#### Answer

(a) False
(b) False
(c) True
(d) True
(e) True

#### Work Step by Step

(a) $\lim_{x\to2}f(x)$ does not exist.
This is false, because even though the value of $f(2)$ jumps to $0$, for values of $x$ approaching $x=2$ from the left, $f(x)$ approaches $1$, and for $x$ approaching $x=2$ from the right, $f(x)$ approaches $1$ also.
Therefore, as $x\to2$, $f(x)$ approaches $1$, or $\lim_{x\to2}f(x)=1$
(b) $\lim_{x\to2}f(x)=1$
This is also false, as proved above that $\lim_{x\to2}f(x)=1$
(c) $\lim_{x\to1}f(x)$ does not exist.
This is true, since $f(x)$ jumps at $x=1$. For values of $x$ approaching $x=1$ from the left, $f(x)$ approaches $-2$, and for $x$ approaching $x=1$ from the right, $f(x)$ approaches $0$.

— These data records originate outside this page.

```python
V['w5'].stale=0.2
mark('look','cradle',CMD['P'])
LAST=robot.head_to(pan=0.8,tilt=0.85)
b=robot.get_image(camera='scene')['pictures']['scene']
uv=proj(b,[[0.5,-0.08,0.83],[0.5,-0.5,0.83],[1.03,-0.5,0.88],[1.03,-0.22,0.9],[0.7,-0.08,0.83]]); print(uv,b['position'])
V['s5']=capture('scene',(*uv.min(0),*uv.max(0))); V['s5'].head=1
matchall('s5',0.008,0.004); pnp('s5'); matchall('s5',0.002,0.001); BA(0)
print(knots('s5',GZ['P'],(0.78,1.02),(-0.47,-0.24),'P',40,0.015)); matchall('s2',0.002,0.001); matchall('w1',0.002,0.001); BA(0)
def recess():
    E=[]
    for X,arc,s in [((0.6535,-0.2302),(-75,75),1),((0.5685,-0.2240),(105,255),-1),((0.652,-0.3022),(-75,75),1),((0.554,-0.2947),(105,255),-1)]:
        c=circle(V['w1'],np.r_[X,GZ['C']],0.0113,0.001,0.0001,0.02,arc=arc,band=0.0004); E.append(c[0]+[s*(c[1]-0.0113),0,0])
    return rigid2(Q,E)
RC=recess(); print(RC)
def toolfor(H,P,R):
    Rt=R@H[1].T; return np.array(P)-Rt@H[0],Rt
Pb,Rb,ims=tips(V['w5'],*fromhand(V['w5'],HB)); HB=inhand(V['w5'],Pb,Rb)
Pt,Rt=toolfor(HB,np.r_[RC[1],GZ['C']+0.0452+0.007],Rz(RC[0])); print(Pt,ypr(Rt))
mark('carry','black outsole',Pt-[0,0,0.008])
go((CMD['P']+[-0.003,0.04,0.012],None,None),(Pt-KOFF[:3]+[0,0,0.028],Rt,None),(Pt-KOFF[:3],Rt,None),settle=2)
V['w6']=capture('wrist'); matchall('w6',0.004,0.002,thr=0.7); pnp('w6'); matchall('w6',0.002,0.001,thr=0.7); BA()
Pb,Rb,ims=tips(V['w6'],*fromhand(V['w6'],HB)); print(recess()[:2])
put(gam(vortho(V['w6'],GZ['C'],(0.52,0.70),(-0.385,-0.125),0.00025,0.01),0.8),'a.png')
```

Therefore, there is no single value that $f(x)$ approaches when $x\to1$.
(d) $\lim_{x\to c}f(x)$ exists at every point $c$ in $(-1,1)$
This is true. The graph as $x$ in $(-1,1)$ is continuous, and for each $x$, there is only one corresponding value of $y$, so all the limits here exist.

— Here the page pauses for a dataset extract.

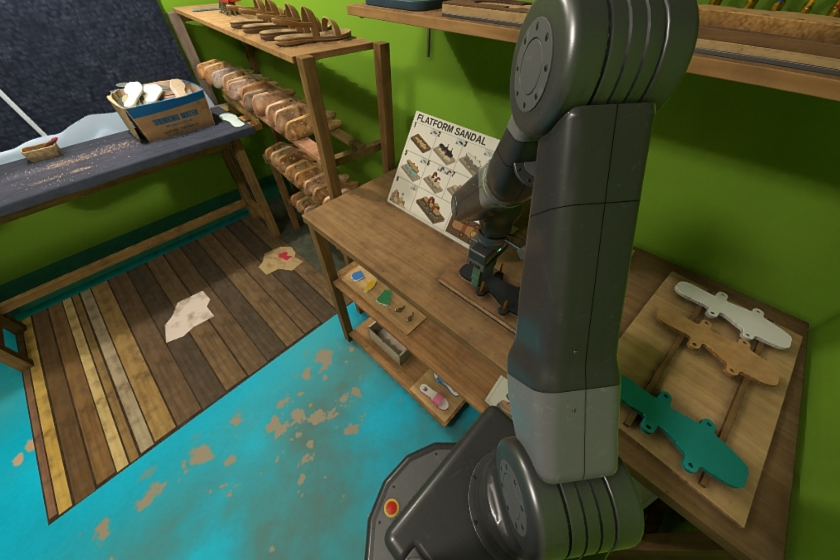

(e) $\lim_{x\to c}f(x)$ exists at every point $c$ in $(1,3)$
This is also true. As $x$ in $(1,2)$ and $(2,3)$, as shown in $(d)$, the graph is continuous and one-to-one, so all the limits would exist as a result.
At $x=2$, as proved in $(a)$, its limit does exist and equal $1$.
Therefore, $\lim_{x\to c}f(x)$ exists at every point $c$ in $(1,3)$